In the written literature, there are also expanded descriptions of the stages that enumerate 5, and even 7 stages, rather than the 4 described here. But the important point is that the development of nafs is a spectrum with one stage transforming into the next based on how expanded and transparent the nafs structure has become. So there isn’t any annihilation, or killing, or crushing of the nafs in the sense that often arises from the use of that terminology but rather a mystical and alchemical transmutation of the denser aspects into the more refined and transparent. What falls away, or dies, in this process is the false, limited, and distorted/distorting ideas, concepts, beliefs, and projections.

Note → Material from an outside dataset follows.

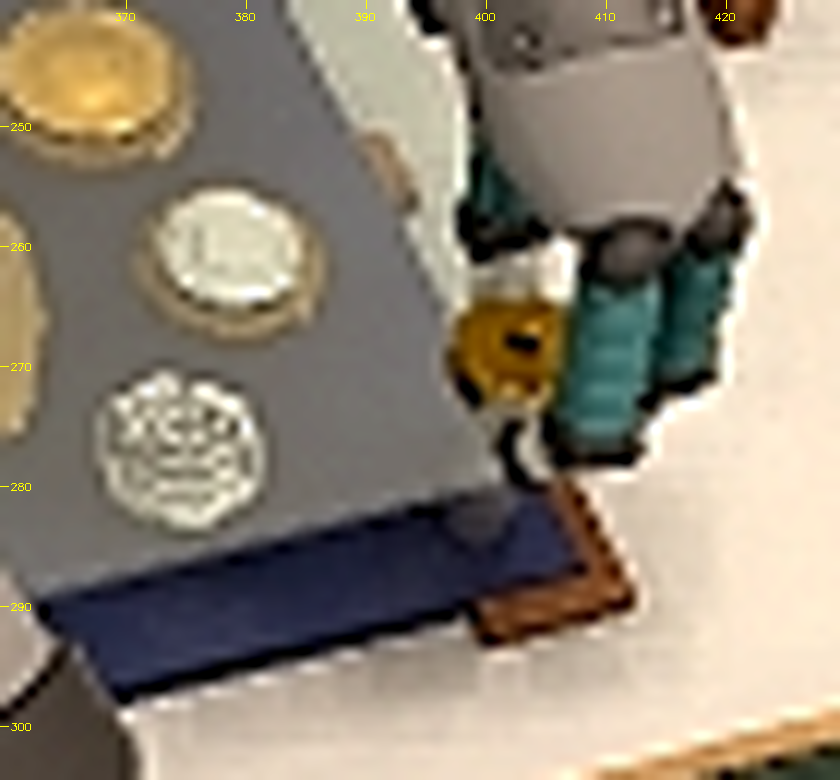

And we need to remember that progress is not strictly linear, the way that describing the 4 stages in sequence might suggest. The various parts and aspects of our consciousness move, grow, and evolve at different speeds. Like Life in general, it’s often all happening simultaneously, as our awareness shifts from one identity to another, to another. At times the identity in the “driver’s seat” is nafs-i mutma’inna, sometimes nafs-i ammara, sometimes nafs-i lawwama, and every once in a while, the transcendent aspect of nafs-i salima puts in an appearance. — Muiz ]

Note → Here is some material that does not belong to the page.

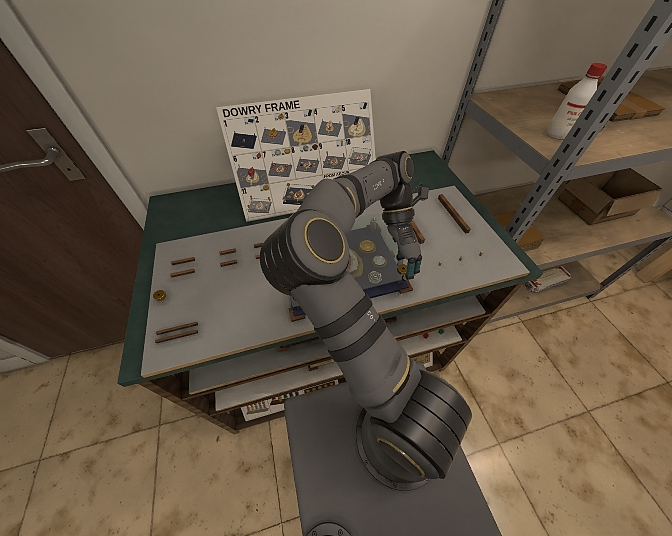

( from the Sufi Message Series, Volume VII – In an Eastern Rose Garden: Human Evolution )
Commentary by Murshid S.A.M. (Sufi Ahmed Murad) Samuel L. Lewis
From the spiritual point of view this Life is infinite, subject to neither change nor influence of finite forces. It has its characteristics which have been enumerated or described by humanity, but this Life is more than its characteristics. It can never be changed; it can never be ended; it is eternal in every direction. Ya Hayy!
From the outer point of view, what is called life is the result of the composite Karma of all creatures working in the sphere of the higher form or mode of Life. That is to say, there is Life, which is entirely separated from the sphere of Limitation, and there is life in the bosom of which there is the action and reaction of all the minute forces of creation. Out of the second form of life comes darkness, tribulation, night, and all evil, but the higher Life is never affected by it, any more than the sun is destroyed by fog.